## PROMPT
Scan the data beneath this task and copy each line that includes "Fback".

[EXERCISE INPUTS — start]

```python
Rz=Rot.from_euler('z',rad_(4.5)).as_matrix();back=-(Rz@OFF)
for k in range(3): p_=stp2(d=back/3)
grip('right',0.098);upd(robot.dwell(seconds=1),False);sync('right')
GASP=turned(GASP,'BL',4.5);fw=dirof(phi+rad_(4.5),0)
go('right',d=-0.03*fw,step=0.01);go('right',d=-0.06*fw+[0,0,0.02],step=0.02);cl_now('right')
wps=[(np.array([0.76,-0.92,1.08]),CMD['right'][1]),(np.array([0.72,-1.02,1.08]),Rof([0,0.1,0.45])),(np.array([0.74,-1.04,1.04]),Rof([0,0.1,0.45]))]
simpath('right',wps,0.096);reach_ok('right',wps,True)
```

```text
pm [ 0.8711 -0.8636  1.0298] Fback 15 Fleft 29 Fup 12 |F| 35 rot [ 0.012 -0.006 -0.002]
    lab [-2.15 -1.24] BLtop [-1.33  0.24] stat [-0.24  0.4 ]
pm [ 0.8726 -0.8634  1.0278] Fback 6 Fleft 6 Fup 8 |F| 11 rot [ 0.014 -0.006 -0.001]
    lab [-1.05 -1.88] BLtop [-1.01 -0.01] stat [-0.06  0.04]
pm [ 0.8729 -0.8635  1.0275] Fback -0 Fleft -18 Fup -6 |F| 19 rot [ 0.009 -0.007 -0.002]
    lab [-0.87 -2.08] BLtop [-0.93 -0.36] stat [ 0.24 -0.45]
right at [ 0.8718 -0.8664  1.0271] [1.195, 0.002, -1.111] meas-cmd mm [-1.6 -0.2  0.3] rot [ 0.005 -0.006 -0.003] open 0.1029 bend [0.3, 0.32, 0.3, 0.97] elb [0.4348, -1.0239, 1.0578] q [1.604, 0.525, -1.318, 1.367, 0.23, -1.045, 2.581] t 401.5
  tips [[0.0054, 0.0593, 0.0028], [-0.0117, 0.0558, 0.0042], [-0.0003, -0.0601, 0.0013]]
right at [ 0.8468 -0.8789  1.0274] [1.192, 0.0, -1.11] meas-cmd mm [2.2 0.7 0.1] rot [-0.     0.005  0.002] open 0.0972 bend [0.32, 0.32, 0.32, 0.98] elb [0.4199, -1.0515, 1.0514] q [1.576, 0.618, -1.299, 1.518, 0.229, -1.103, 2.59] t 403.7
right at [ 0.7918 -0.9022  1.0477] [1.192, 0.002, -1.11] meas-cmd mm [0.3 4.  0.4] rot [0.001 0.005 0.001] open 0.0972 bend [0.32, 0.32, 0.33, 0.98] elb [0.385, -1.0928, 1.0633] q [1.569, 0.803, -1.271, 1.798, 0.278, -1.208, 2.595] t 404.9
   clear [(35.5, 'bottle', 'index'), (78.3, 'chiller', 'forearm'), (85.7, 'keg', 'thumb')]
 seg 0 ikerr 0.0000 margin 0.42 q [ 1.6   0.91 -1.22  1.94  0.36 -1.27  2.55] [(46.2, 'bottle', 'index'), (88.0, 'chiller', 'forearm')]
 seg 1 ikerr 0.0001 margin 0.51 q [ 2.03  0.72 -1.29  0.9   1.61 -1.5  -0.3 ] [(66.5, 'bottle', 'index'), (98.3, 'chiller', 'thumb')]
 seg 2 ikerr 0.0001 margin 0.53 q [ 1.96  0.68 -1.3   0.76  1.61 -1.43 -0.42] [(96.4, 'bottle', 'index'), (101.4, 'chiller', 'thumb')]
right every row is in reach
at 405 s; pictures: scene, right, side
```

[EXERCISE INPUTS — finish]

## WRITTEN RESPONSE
pm [ 0.8711 -0.8636  1.0298] Fback 15 Fleft 29 Fup 12 |F| 35 rot [ 0.012 -0.006 -0.002]
pm [ 0.8726 -0.8634  1.0278] Fback 6 Fleft 6 Fup 8 |F| 11 rot [ 0.014 -0.006 -0.001]
pm [ 0.8729 -0.8635  1.0275] Fback -0 Fleft -18 Fup -6 |F| 19 rot [ 0.009 -0.007 -0.002]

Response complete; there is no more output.